5. Research findings

The research findings from the case studies and expert interviews, along with an analytical framework, are disscused under three sub headings, as follows.

5.1. Capacity gaps in post disaster C&D waste management in Sri Lanka

Capacity gaps were identified and verified through case studies and expert interviews, as summarised in Table II.

As illustrated in Table II, the unavailability of formal procedures for preparation, conducting, monitoring and evaluation of training and awareness programmes is a major capacity gap as evidenced by a lesser number of programmes conducted on soft skills development as against many programmes on technical skills development at local authority level. The limited number of awareness programmes conducted for general public is another example. Lesser opportunities for personal development such as training, workshops and scholarships and inadequate strategies to retain valuable human resources are identified as other main capacity gaps prevalent in skills and confidence building.

Unavailability of a single point of responsibility at national level for post disaster waste management and absence of provision for disaster waste management in existing policies are major capacity gaps of organisation implementation. Inefficiencies and ineffectiveness of prevailing peace time solid waste management practices, policies and responsible authorities’ is another capacity gap that impacts on disaster waste management. Examples are; absence of waste management practices such as segregation, reuse and recycling, lack of proper prior assessment of waste removal procedures and inadequate facilities for hazardous waste processing. During the Indian Ocean tsunami 2004, disaster C & D waste was not recycled and reused to its optimum capacity in Sri Lanka, but was disposed of in landfills. Non-revision, retraining or monitoring of existing solid waste management systems at frequent intervals further aggravates these issues.

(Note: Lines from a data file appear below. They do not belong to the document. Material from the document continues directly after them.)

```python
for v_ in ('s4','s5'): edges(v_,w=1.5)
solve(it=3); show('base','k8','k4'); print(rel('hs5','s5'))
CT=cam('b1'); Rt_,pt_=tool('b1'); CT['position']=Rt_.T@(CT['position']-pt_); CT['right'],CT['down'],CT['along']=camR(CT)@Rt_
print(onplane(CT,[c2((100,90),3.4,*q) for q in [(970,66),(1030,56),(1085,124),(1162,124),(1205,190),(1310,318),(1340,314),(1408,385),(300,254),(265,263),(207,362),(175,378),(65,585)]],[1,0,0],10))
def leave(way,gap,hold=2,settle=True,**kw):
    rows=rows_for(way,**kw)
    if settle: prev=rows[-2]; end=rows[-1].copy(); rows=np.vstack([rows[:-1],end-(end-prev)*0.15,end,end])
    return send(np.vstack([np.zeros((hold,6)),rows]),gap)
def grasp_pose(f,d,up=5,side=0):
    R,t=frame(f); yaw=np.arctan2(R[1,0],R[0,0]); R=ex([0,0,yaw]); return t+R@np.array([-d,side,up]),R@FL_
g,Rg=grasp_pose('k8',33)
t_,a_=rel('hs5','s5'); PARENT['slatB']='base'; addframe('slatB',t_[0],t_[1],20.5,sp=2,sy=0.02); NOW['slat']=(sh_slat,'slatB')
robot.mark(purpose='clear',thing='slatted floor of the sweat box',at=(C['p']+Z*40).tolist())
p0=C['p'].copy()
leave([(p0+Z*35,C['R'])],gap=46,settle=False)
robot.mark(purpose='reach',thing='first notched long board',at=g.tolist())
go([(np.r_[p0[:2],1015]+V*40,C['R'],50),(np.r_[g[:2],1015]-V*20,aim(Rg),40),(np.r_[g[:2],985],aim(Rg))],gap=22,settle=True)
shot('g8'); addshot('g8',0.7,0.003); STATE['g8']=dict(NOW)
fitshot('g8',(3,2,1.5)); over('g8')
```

Unavailability of formal procedures to establish linkages and collaborations is a major capacity gap impacting on transparency and accountability. Example, risk assessments conducted during post-Indian Ocean tsunami period revealed that most disaster waste management programmes conducted at local authority level with the collaboration of NGOs, regularly fall short of current best practices due to lack of readily available advice, practical procedures and resources. It was revealed that projects with complete proposals and documentation exist without proper implementation. There is also a noted reduction in active participation of NGOs and iNGOs when compared to the period immediately after the Indian Ocean tsunami in 2004.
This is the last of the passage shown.